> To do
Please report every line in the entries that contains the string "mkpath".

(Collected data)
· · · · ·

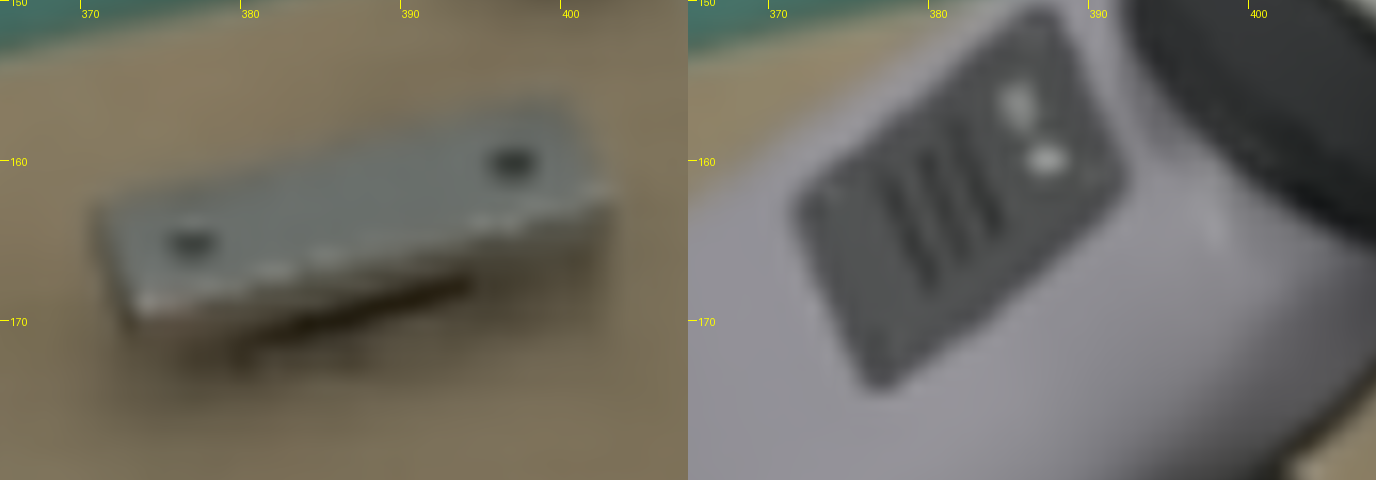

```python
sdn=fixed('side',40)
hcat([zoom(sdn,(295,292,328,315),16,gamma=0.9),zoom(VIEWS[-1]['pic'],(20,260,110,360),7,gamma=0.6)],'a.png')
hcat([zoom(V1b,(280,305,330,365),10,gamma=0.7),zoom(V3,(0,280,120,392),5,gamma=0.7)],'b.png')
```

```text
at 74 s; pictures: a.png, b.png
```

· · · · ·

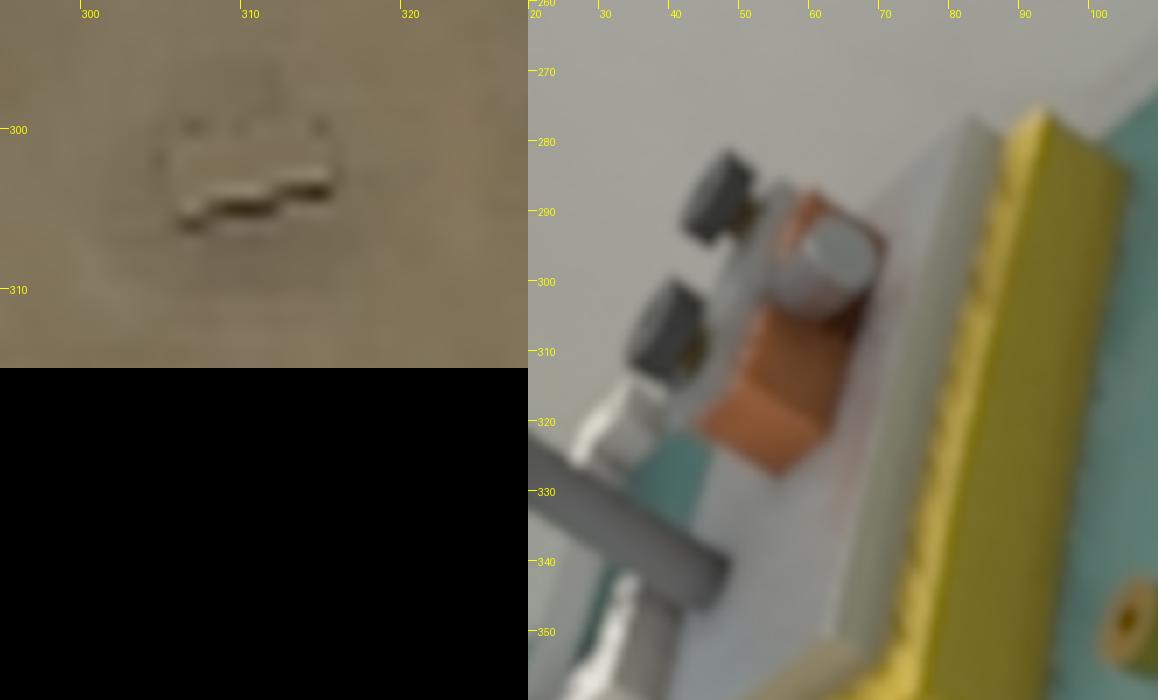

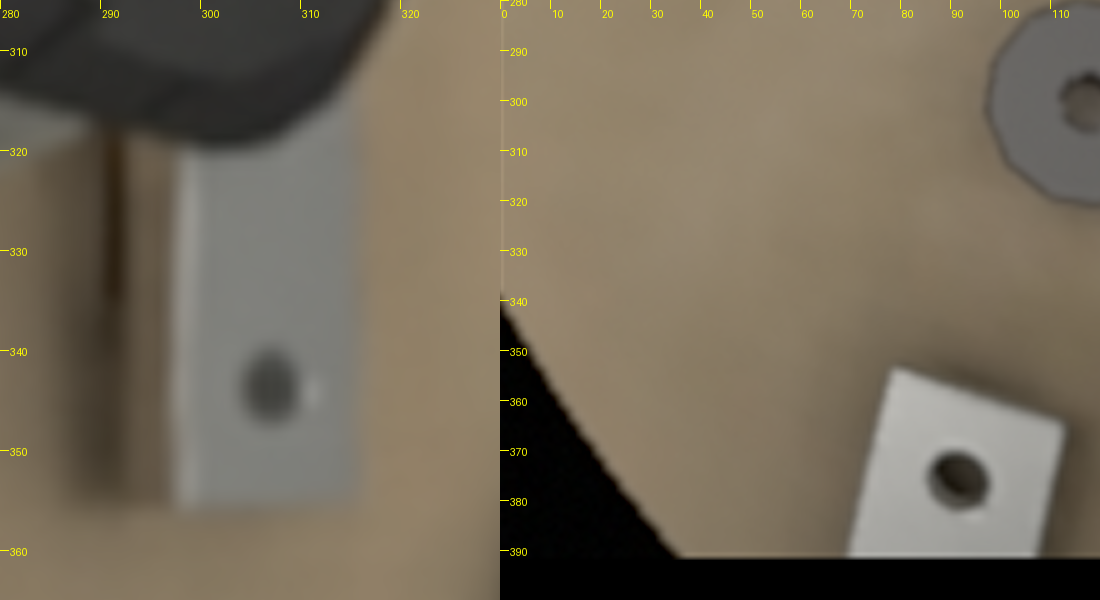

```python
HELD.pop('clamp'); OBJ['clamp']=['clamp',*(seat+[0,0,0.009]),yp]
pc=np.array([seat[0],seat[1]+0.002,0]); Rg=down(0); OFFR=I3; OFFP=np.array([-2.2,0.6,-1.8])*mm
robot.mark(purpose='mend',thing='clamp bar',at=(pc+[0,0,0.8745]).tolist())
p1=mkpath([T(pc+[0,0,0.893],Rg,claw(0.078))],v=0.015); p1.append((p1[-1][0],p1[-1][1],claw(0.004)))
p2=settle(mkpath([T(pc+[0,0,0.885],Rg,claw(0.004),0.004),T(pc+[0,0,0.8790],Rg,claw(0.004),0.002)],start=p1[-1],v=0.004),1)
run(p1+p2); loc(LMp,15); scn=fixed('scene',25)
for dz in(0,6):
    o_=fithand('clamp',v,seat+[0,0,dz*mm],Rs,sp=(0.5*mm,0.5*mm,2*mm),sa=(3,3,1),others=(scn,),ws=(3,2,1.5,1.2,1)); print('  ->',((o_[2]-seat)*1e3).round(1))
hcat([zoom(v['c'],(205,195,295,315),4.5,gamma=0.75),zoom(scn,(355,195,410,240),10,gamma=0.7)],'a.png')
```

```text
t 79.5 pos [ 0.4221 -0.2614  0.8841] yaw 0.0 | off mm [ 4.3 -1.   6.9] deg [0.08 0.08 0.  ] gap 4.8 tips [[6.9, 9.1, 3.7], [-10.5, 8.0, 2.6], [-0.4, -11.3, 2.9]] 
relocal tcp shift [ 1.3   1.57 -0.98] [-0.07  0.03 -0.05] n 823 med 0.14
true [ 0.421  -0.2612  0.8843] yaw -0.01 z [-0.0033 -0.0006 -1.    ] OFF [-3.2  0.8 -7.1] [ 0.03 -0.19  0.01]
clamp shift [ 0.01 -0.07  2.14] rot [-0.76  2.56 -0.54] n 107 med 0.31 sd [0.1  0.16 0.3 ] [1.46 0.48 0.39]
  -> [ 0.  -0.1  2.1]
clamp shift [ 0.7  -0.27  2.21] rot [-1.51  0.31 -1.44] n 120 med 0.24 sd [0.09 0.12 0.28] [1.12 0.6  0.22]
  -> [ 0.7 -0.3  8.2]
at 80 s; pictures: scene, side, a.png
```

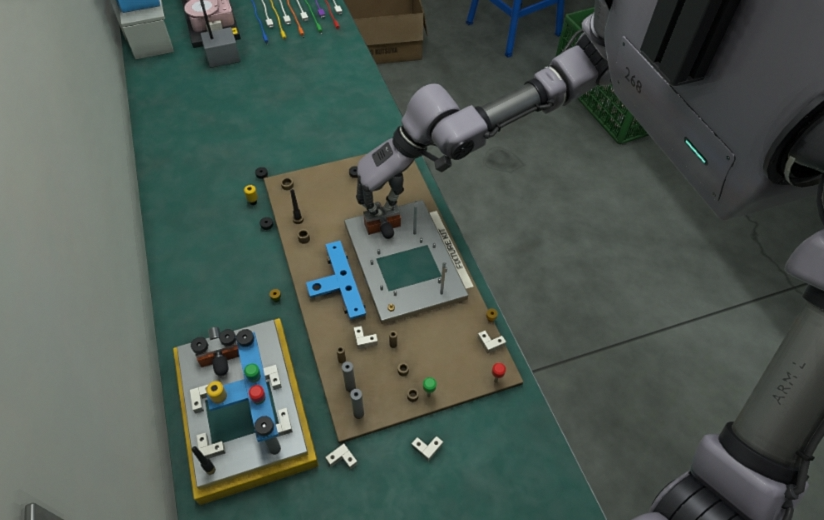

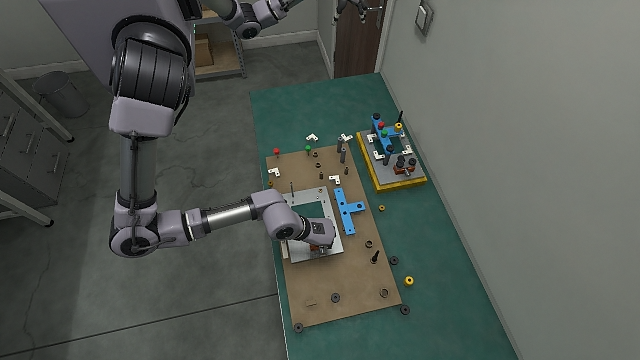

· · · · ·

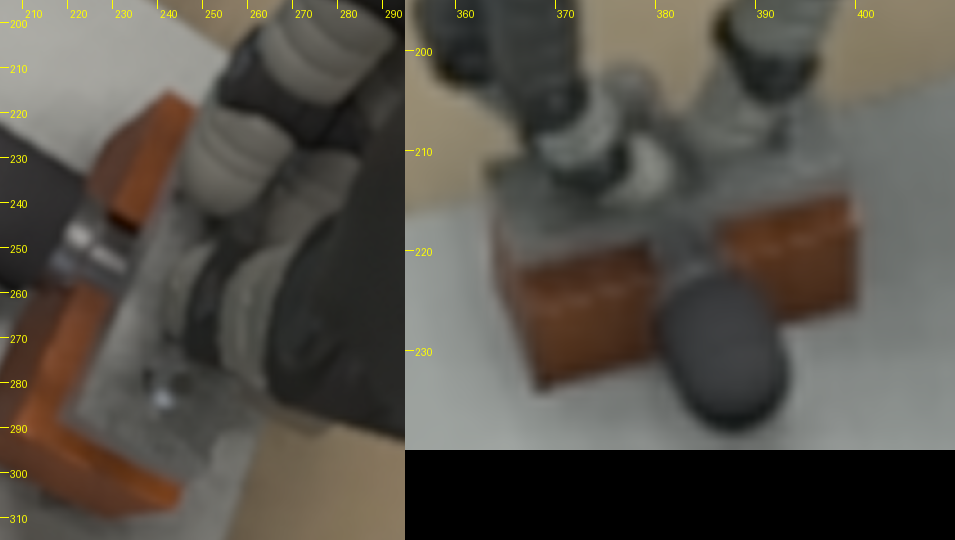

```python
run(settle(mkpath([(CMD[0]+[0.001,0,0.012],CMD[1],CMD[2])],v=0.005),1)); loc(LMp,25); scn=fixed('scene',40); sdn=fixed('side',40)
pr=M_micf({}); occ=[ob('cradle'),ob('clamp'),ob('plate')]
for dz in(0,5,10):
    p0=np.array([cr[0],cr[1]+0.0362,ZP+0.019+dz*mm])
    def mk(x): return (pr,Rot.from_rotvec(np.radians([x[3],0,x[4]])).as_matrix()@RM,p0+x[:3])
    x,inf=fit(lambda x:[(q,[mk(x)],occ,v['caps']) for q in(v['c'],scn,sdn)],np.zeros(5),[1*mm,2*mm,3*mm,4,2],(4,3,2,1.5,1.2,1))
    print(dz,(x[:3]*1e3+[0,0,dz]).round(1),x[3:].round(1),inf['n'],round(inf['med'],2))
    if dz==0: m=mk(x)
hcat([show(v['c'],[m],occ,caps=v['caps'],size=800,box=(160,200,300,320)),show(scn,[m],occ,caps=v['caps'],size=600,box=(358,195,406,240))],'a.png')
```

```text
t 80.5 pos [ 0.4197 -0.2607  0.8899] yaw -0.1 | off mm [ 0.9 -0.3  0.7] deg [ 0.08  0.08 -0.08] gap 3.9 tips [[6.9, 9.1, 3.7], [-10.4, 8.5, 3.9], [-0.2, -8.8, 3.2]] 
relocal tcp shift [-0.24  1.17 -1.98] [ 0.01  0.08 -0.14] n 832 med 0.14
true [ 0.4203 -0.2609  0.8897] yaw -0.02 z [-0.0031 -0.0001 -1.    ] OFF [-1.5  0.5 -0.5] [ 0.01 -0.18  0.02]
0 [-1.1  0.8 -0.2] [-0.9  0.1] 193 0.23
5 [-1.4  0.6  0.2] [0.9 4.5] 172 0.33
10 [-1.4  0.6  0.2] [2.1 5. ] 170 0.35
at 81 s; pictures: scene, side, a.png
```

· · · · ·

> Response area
p1=mkpath([T(pc+[0,0,0.893],Rg,claw(0.078))],v=0.015); p1.append((p1[-1][0],p1[-1][1],claw(0.004)))
p2=settle(mkpath([T(pc+[0,0,0.885],Rg,claw(0.004),0.004),T(pc+[0,0,0.8790],Rg,claw(0.004),0.002)],start=p1[-1],v=0.004),1)
run(settle(mkpath([(CMD[0]+[0.001,0,0.012],CMD[1],CMD[2])],v=0.005),1)); loc(LMp,25); scn=fixed('scene',40); sdn=fixed('side',40)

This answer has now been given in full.